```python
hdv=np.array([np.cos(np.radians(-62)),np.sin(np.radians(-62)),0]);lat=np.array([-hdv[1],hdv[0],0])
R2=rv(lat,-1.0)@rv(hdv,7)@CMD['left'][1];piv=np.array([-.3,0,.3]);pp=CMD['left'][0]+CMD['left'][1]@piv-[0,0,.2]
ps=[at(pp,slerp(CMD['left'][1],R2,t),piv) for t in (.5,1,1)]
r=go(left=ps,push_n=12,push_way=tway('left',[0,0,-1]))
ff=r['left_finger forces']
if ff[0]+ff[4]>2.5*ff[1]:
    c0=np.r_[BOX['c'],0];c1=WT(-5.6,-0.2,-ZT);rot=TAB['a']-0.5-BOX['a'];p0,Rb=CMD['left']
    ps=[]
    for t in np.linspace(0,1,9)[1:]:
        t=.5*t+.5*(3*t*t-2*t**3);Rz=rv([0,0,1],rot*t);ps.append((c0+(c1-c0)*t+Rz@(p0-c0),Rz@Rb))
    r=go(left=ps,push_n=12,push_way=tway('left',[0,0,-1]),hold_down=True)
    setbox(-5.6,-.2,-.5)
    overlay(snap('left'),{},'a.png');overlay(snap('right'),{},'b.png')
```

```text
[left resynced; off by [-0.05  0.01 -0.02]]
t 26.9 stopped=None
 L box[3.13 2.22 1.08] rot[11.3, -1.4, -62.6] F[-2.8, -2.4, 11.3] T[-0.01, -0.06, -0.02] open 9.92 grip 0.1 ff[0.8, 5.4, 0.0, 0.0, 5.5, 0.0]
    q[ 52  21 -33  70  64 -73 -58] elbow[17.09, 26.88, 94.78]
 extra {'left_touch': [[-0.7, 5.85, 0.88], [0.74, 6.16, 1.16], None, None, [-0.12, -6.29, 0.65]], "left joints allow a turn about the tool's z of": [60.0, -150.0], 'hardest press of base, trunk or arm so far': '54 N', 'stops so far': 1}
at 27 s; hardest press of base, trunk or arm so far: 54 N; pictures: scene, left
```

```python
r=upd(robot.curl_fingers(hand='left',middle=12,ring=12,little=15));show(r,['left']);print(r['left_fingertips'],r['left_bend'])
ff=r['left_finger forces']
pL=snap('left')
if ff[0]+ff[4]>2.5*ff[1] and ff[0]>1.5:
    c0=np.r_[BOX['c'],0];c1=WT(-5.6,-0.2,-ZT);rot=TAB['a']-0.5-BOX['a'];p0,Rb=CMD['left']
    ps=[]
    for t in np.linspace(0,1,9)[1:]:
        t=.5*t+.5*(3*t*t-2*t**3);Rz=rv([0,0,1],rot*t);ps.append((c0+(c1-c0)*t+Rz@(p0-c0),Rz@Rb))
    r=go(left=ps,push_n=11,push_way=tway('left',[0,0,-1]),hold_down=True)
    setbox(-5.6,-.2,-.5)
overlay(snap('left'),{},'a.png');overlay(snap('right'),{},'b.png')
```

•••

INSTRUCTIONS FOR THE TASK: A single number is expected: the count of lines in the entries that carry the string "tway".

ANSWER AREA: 3